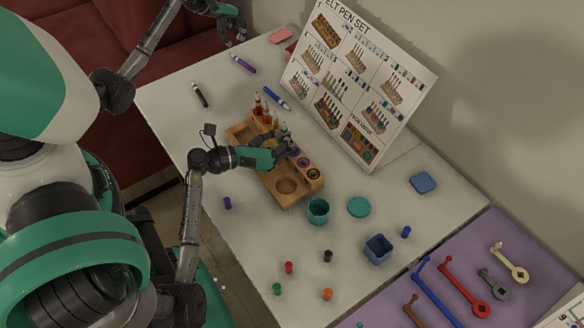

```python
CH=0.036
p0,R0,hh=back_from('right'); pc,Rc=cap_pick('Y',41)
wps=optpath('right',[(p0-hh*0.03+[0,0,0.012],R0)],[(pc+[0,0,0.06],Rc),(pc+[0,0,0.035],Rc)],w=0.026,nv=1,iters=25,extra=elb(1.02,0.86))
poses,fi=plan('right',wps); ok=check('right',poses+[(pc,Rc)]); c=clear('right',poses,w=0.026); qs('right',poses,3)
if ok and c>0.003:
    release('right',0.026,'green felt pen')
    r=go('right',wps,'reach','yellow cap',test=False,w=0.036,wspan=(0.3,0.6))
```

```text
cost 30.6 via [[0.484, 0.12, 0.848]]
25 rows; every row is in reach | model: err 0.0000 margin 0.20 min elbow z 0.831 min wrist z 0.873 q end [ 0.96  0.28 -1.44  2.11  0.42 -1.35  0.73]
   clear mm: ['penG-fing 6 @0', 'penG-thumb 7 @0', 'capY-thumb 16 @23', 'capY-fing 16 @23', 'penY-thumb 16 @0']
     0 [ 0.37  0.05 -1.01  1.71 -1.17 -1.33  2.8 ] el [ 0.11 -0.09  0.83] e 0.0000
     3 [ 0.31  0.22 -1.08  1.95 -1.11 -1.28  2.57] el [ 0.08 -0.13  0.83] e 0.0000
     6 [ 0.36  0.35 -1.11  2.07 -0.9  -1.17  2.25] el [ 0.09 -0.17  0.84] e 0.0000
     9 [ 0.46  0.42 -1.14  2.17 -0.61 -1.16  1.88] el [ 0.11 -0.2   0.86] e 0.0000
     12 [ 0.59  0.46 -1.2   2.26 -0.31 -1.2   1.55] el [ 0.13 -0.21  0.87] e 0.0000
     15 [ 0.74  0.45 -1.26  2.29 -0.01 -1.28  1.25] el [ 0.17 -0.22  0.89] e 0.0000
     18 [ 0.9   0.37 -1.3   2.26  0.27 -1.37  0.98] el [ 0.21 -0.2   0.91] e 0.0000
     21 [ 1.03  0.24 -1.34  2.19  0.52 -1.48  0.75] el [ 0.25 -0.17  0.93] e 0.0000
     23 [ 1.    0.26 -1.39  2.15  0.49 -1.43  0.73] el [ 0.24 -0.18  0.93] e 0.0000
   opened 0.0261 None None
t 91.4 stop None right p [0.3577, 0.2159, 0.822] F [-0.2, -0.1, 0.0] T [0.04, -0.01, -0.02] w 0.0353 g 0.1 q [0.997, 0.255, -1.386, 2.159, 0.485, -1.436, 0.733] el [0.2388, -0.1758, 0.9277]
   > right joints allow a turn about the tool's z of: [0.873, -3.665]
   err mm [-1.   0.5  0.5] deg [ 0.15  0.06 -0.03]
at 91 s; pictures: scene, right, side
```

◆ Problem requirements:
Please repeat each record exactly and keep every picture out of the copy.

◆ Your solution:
```python
CH=0.036
p0,R0,hh=back_from('right'); pc,Rc=cap_pick('Y',41)
wps=optpath('right',[(p0-hh*0.03+[0,0,0.012],R0)],[(pc+[0,0,0.06],Rc),(pc+[0,0,0.035],Rc)],w=0.026,nv=1,iters=25,extra=elb(1.02,0.86))
poses,fi=plan('right',wps); ok=check('right',poses+[(pc,Rc)]); c=clear('right',poses,w=0.026); qs('right',poses,3)
if ok and c>0.003:
    release('right',0.026,'green felt pen')
    r=go('right',wps,'reach','yellow cap',test=False,w=0.036,wspan=(0.3,0.6))
```

```text
cost 30.6 via [[0.484, 0.12, 0.848]]
25 rows; every row is in reach | model: err 0.0000 margin 0.20 min elbow z 0.831 min wrist z 0.873 q end [ 0.96  0.28 -1.44  2.11  0.42 -1.35  0.73]
   clear mm: ['penG-fing 6 @0', 'penG-thumb 7 @0', 'capY-thumb 16 @23', 'capY-fing 16 @23', 'penY-thumb 16 @0']
     0 [ 0.37  0.05 -1.01  1.71 -1.17 -1.33  2.8 ] el [ 0.11 -0.09  0.83] e 0.0000
     3 [ 0.31  0.22 -1.08  1.95 -1.11 -1.28  2.57] el [ 0.08 -0.13  0.83] e 0.0000
     6 [ 0.36  0.35 -1.11  2.07 -0.9  -1.17  2.25] el [ 0.09 -0.17  0.84] e 0.0000
     9 [ 0.46  0.42 -1.14  2.17 -0.61 -1.16  1.88] el [ 0.11 -0.2   0.86] e 0.0000
     12 [ 0.59  0.46 -1.2   2.26 -0.31 -1.2   1.55] el [ 0.13 -0.21  0.87] e 0.0000
     15 [ 0.74  0.45 -1.26  2.29 -0.01 -1.28  1.25] el [ 0.17 -0.22  0.89] e 0.0000
     18 [ 0.9   0.37 -1.3   2.26  0.27 -1.37  0.98] el [ 0.21 -0.2   0.91] e 0.0000
     21 [ 1.03  0.24 -1.34  2.19  0.52 -1.48  0.75] el [ 0.25 -0.17  0.93] e 0.0000
     23 [ 1.    0.26 -1.39  2.15  0.49 -1.43  0.73] el [ 0.24 -0.18  0.93] e 0.0000
   opened 0.0261 None None
t 91.4 stop None right p [0.3577, 0.2159, 0.822] F [-0.2, -0.1, 0.0] T [0.04, -0.01, -0.02] w 0.0353 g 0.1 q [0.997, 0.255, -1.386, 2.159, 0.485, -1.436, 0.733] el [0.2388, -0.1758, 0.9277]
   > right joints allow a turn about the tool's z of: [0.873, -3.665]
   err mm [-1.   0.5  0.5] deg [ 0.15  0.06 -0.03]
at 91 s; pictures: scene, right, side
```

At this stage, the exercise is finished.